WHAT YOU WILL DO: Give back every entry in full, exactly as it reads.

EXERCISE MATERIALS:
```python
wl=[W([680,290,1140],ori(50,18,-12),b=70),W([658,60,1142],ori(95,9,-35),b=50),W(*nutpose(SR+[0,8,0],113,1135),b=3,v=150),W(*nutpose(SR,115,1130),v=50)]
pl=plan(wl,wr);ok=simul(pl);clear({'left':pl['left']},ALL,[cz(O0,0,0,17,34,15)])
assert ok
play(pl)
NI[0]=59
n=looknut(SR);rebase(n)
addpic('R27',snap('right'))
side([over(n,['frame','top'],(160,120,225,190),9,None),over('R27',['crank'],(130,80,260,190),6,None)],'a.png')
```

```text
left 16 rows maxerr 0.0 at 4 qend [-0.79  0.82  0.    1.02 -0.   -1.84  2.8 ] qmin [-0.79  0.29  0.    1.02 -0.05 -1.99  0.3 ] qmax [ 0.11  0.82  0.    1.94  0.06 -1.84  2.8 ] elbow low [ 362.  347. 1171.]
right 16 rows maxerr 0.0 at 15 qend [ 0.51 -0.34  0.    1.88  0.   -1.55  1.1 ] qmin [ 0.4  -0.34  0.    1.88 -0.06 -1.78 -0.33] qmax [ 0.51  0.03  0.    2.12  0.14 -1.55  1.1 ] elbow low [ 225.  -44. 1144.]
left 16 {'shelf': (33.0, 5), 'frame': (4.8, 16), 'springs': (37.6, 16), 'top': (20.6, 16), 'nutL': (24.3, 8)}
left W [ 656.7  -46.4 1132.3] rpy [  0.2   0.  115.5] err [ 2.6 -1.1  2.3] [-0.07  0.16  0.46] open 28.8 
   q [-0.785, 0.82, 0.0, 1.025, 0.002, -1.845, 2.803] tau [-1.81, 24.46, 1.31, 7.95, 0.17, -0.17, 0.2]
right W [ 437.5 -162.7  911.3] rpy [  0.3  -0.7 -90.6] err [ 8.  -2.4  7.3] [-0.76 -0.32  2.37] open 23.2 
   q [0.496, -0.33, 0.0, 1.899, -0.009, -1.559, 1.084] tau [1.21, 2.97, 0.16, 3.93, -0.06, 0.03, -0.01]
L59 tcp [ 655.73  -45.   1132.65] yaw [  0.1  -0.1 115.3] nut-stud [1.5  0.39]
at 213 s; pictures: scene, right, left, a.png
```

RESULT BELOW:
```python
wl=[W([680,290,1140],ori(50,18,-12),b=70),W([658,60,1142],ori(95,9,-35),b=50),W(*nutpose(SR+[0,8,0],113,1135),b=3,v=150),W(*nutpose(SR,115,1130),v=50)]
pl=plan(wl,wr);ok=simul(pl);clear({'left':pl['left']},ALL,[cz(O0,0,0,17,34,15)])
assert ok
play(pl)
NI[0]=59
n=looknut(SR);rebase(n)
addpic('R27',snap('right'))
side([over(n,['frame','top'],(160,120,225,190),9,None),over('R27',['crank'],(130,80,260,190),6,None)],'a.png')
```

```text
left 16 rows maxerr 0.0 at 4 qend [-0.79  0.82  0.    1.02 -0.   -1.84  2.8 ] qmin [-0.79  0.29  0.    1.02 -0.05 -1.99  0.3 ] qmax [ 0.11  0.82  0.    1.94  0.06 -1.84  2.8 ] elbow low [ 362.  347. 1171.]
right 16 rows maxerr 0.0 at 15 qend [ 0.51 -0.34  0.    1.88  0.   -1.55  1.1 ] qmin [ 0.4  -0.34  0.    1.88 -0.06 -1.78 -0.33] qmax [ 0.51  0.03  0.    2.12  0.14 -1.55  1.1 ] elbow low [ 225.  -44. 1144.]
left 16 {'shelf': (33.0, 5), 'frame': (4.8, 16), 'springs': (37.6, 16), 'top': (20.6, 16), 'nutL': (24.3, 8)}
left W [ 656.7  -46.4 1132.3] rpy [  0.2   0.  115.5] err [ 2.6 -1.1  2.3] [-0.07  0.16  0.46] open 28.8 
   q [-0.785, 0.82, 0.0, 1.025, 0.002, -1.845, 2.803] tau [-1.81, 24.46, 1.31, 7.95, 0.17, -0.17, 0.2]
right W [ 437.5 -162.7  911.3] rpy [  0.3  -0.7 -90.6] err [ 8.  -2.4  7.3] [-0.76 -0.32  2.37] open 23.2 
   q [0.496, -0.33, 0.0, 1.899, -0.009, -1.559, 1.084] tau [1.21, 2.97, 0.16, 3.93, -0.06, 0.03, -0.01]
L59 tcp [ 655.73  -45.   1132.65] yaw [  0.1  -0.1 115.3] nut-stud [1.5  0.39]
at 213 s; pictures: scene, right, left, a.png
```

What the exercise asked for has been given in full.